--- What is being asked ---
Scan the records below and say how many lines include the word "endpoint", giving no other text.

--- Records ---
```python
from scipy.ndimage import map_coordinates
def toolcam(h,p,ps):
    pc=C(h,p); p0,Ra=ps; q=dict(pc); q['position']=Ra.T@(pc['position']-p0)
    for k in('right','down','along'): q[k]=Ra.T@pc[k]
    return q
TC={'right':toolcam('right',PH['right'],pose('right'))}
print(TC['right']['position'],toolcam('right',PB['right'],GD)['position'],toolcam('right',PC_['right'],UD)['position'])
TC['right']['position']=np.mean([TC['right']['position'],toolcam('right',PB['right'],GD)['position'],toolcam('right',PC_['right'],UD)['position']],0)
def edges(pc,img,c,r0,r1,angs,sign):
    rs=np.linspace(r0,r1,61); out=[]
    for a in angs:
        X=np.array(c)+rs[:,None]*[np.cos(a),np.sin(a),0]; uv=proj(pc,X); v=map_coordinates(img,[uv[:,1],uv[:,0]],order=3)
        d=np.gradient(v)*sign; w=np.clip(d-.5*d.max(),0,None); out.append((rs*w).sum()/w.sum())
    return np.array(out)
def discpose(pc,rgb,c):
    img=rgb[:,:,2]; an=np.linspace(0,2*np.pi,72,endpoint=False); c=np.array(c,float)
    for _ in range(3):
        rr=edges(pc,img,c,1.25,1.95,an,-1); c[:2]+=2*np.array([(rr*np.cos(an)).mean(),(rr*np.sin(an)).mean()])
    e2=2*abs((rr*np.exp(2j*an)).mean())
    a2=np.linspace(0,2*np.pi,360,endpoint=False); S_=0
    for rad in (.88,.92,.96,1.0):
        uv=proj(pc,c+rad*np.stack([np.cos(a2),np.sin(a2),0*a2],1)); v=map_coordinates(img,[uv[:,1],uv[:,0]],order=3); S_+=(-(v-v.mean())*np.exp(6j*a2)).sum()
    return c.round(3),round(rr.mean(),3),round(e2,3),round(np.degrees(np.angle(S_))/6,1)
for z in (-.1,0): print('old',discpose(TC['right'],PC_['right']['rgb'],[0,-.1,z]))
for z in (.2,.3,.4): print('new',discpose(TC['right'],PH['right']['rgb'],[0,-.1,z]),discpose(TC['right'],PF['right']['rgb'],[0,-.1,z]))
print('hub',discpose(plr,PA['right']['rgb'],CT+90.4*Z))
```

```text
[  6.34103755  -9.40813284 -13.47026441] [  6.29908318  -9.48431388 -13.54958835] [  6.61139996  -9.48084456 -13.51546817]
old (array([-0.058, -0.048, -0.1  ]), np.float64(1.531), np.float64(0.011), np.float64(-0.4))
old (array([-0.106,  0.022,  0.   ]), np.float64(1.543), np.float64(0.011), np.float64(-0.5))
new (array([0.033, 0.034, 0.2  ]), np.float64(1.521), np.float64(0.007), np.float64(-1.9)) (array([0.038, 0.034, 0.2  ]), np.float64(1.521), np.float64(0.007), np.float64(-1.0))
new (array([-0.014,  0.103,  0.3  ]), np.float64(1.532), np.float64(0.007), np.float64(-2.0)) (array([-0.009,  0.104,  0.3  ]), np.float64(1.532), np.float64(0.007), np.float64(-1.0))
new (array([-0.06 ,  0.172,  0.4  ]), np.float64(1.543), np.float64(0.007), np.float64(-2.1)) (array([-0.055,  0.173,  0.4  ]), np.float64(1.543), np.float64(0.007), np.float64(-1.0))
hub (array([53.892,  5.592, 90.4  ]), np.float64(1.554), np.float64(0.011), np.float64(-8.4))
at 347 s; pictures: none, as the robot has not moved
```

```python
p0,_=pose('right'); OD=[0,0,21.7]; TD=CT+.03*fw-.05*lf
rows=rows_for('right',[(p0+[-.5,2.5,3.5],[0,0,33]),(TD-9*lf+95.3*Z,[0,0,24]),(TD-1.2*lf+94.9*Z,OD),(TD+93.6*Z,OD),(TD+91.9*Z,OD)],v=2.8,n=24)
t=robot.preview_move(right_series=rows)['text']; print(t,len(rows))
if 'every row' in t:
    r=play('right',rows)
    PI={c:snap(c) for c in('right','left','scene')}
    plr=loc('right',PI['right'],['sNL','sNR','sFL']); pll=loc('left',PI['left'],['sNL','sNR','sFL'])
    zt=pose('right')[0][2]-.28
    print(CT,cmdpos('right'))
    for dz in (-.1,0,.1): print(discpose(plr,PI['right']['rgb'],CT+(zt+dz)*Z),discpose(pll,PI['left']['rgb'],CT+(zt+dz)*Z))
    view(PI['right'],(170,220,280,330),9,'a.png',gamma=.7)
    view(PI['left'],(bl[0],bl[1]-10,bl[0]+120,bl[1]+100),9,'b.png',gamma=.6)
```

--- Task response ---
2